Jumat, 3 September 2004.
ExxonMobil Pertanyakan Pengakhiran Kontrak CepuJAKARTA--ExxonMobil mempertanyakan keputusan PT Pertamina (persero) yang menolak perpanjangan kontrak raksasa tambang asal Amerika Serikat itu di Blok Cepu, Jawa Timur. Namun, Pertamina bersikukuh, kontrak di ladang minyak dan gas yang berakhir pada 2010 itu akan tetap diakhiri.
Pertanyaan itu diungkapkan Exxon dalam pertemuan dengan jajaran direksi baru Pertamina di Jakarta kemarin. Hadir dalam pertemuan itu jajaran petinggi ExxonMobil, seperti President & General Manager ExxonMobil Oil Indonesia Inc (EMOI) Ronald Wilson, Vice President ExxonMobil Exploration Company for South East Asia-Pacific Stephen Greenlee, dan Vice President of Exploration & Exploitation Company in Indonesia Budiono.
Seusai pertemuan, Direktur Utama Pertamina Widya Purnama menuturkan, dalam pertemuan yang berlangsung sekitar 2 jam itu, ExxonMobil berharap Pertamina bersedia membuka peluang negosiasi. Perusahaan multinasional itu pun menyatakan, tetap ingin memperpanjang kontraknya.
Menanggapi permintaan itu, Widya menegaskan, pada prinsipnya Pertamina tetap tidak akan memperpanjang kontrak ExxonMobil di Blok Cepu setelah masa kontrak bantuan teknisnya berakhir pada 2010. Perusahaan pelat merah itu, kata dia, akan tetap mengelola sendiri blok minyak dan gas raksasa tersebut.
Meski begitu, Widya menjelaskan, Pertamina akan mengkaji kemampuan finansialnya jika mengelola sendiri blok migas tersebut-- diperkirakan akan menelan biaya US$ 2 miliar. Karena itu, tidak tertutup kemungkinan, Pertamina akan menggandeng mitra dalam pengelolaan blok Cepu kelak. "Kami akan membuka kesempatan bagi siapa saja," ujarnya.

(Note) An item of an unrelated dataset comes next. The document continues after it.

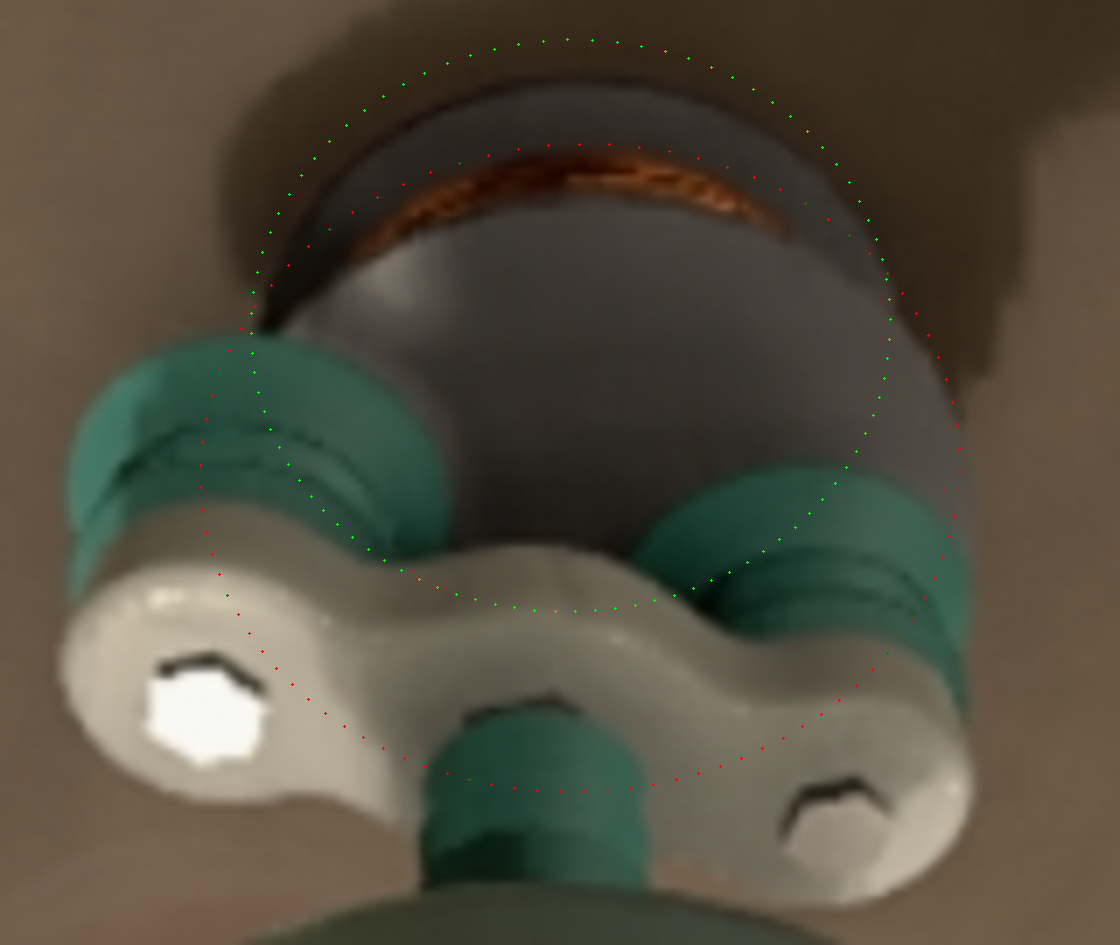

Siapa yang kelak akan digandeng Pertamina, termasuk kemungkinan masuknya kembali ExxonMobil, Widya menyatakan, belum bisa memberikan kepastian. "Kami tidak bisa menjanjikan karena mesti membicarakan dulu dengan komisaris dan pemegang saham," tuturnya.
Seperti diberitakan, Pertamina telah melayangkan surat ke ExxonMobil pada 26 Agustus lalu yang berisi penolakan atas butir-butir perjanjian (Head of Agreement) yang telah diajukan ExxonMobil. Menanggapi surat itu, ExxonMobil menyatakan, bersedia membicarakannya dengan Pertamina dan Pemerintah Indonesia.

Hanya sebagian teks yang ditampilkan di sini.